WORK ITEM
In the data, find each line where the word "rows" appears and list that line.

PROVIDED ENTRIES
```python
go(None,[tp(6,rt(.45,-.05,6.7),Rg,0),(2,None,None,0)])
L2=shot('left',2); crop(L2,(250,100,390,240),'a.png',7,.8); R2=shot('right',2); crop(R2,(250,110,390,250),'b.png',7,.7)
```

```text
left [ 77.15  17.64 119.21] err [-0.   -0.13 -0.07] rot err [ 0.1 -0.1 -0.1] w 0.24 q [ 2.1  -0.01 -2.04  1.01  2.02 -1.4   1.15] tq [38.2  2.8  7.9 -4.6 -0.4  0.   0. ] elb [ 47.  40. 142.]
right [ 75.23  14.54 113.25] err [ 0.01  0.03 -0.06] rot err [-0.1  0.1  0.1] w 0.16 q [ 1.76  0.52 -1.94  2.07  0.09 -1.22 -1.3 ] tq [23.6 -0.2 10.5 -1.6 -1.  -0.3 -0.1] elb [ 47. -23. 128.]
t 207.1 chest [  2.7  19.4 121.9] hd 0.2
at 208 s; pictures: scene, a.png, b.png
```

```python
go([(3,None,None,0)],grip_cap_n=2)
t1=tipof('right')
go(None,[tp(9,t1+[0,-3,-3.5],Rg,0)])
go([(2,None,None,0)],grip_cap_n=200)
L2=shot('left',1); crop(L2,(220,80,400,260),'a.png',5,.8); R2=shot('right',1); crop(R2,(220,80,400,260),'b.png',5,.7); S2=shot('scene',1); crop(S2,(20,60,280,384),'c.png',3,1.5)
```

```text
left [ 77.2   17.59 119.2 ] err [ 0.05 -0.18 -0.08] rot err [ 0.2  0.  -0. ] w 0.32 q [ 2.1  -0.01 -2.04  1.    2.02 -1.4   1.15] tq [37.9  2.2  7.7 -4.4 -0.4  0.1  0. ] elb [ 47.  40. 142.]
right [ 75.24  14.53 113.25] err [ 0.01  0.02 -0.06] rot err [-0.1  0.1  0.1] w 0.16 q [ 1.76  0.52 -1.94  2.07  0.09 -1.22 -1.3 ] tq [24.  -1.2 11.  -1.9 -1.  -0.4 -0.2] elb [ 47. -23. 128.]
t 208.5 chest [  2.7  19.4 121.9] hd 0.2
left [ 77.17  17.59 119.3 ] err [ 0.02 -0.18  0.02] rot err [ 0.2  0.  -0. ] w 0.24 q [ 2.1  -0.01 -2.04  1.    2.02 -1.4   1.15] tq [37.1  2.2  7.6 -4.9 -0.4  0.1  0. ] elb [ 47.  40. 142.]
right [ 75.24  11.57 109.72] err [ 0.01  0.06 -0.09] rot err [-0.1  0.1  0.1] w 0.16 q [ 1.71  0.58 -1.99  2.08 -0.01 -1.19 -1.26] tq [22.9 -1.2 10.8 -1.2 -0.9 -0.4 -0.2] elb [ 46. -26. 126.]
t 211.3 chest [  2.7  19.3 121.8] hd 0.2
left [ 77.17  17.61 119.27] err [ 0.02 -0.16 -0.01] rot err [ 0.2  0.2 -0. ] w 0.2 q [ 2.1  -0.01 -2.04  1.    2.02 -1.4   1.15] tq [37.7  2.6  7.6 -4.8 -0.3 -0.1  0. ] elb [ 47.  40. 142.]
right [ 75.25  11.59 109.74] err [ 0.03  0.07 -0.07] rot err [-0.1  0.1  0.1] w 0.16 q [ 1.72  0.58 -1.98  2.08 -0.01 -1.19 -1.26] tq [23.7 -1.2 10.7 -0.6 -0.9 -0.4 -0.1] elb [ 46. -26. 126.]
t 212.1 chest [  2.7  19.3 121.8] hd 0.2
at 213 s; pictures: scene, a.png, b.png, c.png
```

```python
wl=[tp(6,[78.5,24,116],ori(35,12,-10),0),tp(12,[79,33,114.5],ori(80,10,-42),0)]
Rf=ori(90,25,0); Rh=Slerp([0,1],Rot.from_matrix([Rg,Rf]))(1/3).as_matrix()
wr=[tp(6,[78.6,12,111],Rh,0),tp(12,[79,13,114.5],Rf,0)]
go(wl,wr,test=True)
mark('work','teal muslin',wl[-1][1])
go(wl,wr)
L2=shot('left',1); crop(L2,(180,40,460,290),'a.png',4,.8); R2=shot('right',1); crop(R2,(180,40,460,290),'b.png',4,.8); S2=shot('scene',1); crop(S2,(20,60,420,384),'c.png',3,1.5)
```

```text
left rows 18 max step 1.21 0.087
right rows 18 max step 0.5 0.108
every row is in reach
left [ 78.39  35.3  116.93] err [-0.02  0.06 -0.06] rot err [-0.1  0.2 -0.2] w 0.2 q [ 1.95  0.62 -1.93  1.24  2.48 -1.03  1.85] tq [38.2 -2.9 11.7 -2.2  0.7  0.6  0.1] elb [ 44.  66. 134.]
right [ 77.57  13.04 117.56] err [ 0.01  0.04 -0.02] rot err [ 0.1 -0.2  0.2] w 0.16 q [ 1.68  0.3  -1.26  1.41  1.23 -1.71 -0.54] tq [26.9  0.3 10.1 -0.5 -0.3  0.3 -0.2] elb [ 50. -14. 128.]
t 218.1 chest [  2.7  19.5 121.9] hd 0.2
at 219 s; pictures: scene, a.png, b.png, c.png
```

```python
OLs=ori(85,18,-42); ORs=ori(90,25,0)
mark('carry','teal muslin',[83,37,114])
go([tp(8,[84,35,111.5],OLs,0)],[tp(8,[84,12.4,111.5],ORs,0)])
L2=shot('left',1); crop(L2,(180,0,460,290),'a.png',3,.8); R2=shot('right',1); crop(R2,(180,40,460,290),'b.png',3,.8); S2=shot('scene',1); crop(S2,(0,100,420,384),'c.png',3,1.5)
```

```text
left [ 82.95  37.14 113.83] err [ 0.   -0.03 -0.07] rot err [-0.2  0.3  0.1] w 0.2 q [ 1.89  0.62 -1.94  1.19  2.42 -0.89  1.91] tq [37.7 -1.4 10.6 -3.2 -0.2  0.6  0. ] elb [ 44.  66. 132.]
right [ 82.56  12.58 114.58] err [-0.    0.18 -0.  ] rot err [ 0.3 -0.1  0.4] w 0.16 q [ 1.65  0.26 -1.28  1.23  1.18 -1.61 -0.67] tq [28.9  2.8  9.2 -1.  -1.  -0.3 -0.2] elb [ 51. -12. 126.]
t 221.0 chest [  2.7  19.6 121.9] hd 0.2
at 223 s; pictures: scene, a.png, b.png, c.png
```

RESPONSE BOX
left rows 18 max step 1.21 0.087
right rows 18 max step 0.5 0.108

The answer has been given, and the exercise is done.